Huber: Wir sind mit unseren eigenen Einrichtungen direkt betroffen. Ich bin als Berliner Bischof der evangelischen Schule Talitha Kumi in Beit Dschala in besonderer Verantwortung verbunden, sie wird vom Berliner Missionswerk getragen. Ich habe Zeiten erlebt, in denen die Schule geschlossen werden musste, weil Schüler und Lehrer die Ausbildungsstätte gar nicht erreichen konnten. Auch gegenwärtig sind die Bedingungen sehr erschwert. Es ist unklar, wie sich der weitere Ausbau der israelischen Sicherungsmaßnahmen auf die Schule auswirkt.

epd: Auf der einen Seite bekennt sich die EKD zur Solidarität mit Israel und dem jüdischen Volk. Gleichzeitig muss sie Partei ergreifen für die Situation der palästinensischen Christen und auf die schwierige humanitäre Situation ihres Volkes hinweisen. Wie stellen Sie sich diesem Spannungsfeld?

Huber: Es ist unsere Aufgabe, jeweils auch für die andere Seite zu interpretieren: Wie wirkt das israelische Handeln auf die Palästinenser? Wie wirken die palästinensischen Aktionen auf Israel? Man kann Frieden überhaupt nur erhoffen in dieser Region, wenn beide Seiten sich wechselseitig besser verstehen.

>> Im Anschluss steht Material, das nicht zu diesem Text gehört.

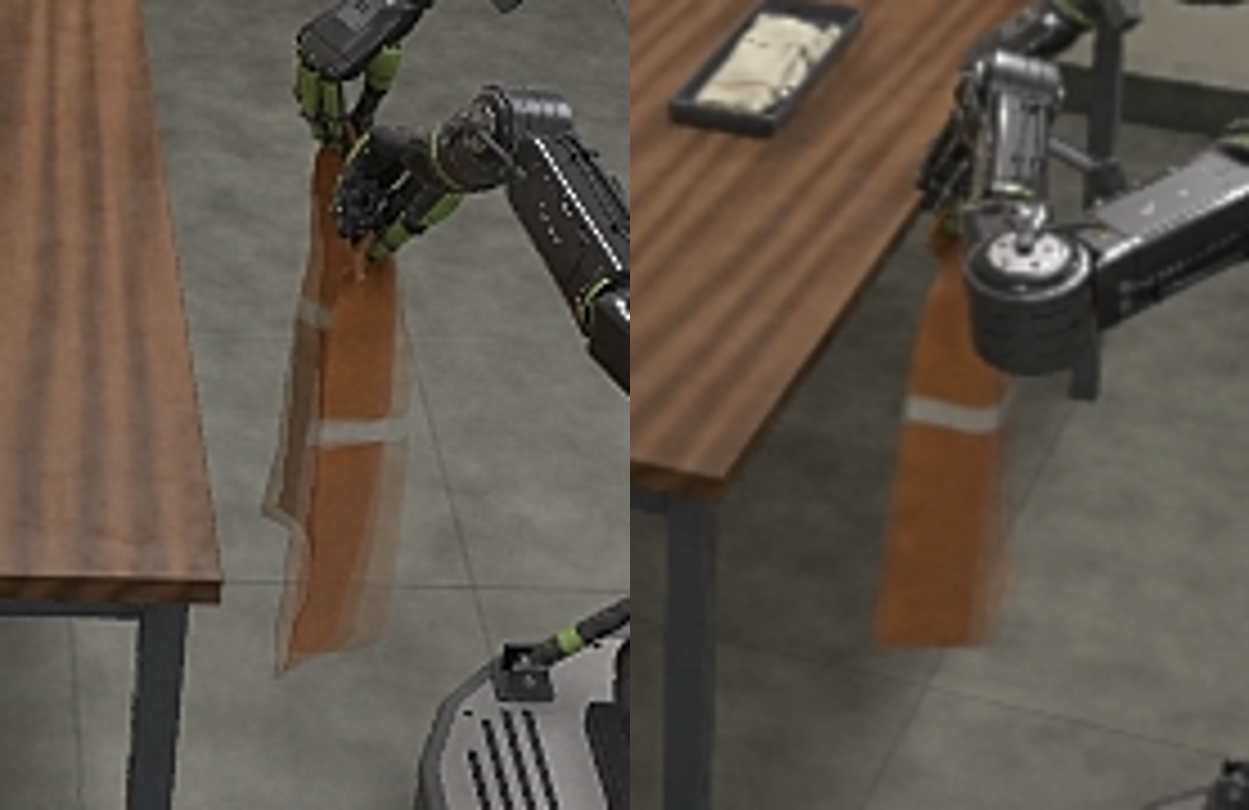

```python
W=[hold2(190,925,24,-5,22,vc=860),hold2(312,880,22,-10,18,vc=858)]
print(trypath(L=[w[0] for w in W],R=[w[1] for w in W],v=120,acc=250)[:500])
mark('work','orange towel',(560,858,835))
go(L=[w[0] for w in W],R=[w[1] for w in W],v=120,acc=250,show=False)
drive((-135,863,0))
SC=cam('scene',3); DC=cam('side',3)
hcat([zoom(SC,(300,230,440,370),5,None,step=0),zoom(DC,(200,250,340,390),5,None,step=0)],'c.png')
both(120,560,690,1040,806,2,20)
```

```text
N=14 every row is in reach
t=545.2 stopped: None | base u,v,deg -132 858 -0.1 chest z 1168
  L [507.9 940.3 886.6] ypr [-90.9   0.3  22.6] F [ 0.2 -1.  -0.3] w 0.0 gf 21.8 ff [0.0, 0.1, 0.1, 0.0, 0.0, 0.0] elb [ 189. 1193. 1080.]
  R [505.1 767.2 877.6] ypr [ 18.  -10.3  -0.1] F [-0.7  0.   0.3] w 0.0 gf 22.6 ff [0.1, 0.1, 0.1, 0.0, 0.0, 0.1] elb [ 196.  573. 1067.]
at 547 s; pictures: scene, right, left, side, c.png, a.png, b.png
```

Dabei Dolmetscher und Interpreten zu sein ist der kleine Beitrag, den wir zur Versöhnung und Verständigung leisten können.

epd: Wie kann das gelingen?

Huber: Es ist wichtig, dass man zu beiden Seiten mit derselben Stimme spricht: dass man gegenüber Israel verständlich zu machen versucht, was die Palästinenser bewegt, und genauso den Palästinensern ganz unzweideutig klar macht, dass das Ja zum Existenzrecht Israels eine Bedingung ist, ohne die es einen Fortschritt nicht geben kann. Die Lösung ist deutlich: Es muss zwei Staaten geben, die im Frieden und in wechselseitiger Anerkennung ihrer Sicherheitsbedürfnisse koexistieren.

epd: Wo sind die Chancen dieser Reise des Rates der EKD?

Huber: Die Chancen liegen darin, dass wir als evangelische Kirche hier schon seit der Mitte des 19. Jahrhunderts in der Region präsent sind. Ich empfinde gerade bei diesem Besuch, welche besonderen Möglichkeiten darin liegen, dass wir uns auf Institutionen stützen können, die schon seit langer Zeit und unter unterschiedlichen politischen Bedingungen im Heiligen Land gearbeitet haben. Sie sind der Ausgangspunkt unserer Präsenz.

epd: Und wo liegen die Grenzen?

Huber: Die Grenzen liegen darin, dass wir bei einem kurzen Besuch nur Impulse geben und ermutigen können zu einer Arbeit, die auf Dauer von denen wahrgenommen wird, die hier für die evangelische Kirche präsent sind. Sie liegen zugleich darin, dass ein so tief verwurzelter Konflikt nur sehr schwer aufgelöst werden kann.

epd: Sie sind gestern vom jüdischen Oberrabbiner Jona Metzger um Vermittlung gebeten worden für die Sache der entführten israelischen Soldaten. Was kann der Ratsvorsitzende der EKD in einer so schwierigen Angelegenheit überhaupt leisten?

Huber: Fürsprecher zu sein ist eine realistische Erwartung - in der Sprache der christlichen Tradition nennen wir das Interzession. Es ist mir umso leichter gefallen, das dem Oberrabbiner zuzusagen, weil ich mich in dieser Frage schon lange engagiert habe. Ich habe mich dazu bereits an Weihnachten 2006 öffentlich geäußert. Wir haben uns für diese Sache im direkten Kontakt zwischen dem Berliner Missionswerk und dem Bundeskanzleramt eingesetzt. Die Bundeskanzlerin hat sich bekanntlich dieses Thema zu eigen gemacht. Ich werde selbstverständlich auch gegenüber dem palästinensischen Präsidenten dieses Thema ansprechen.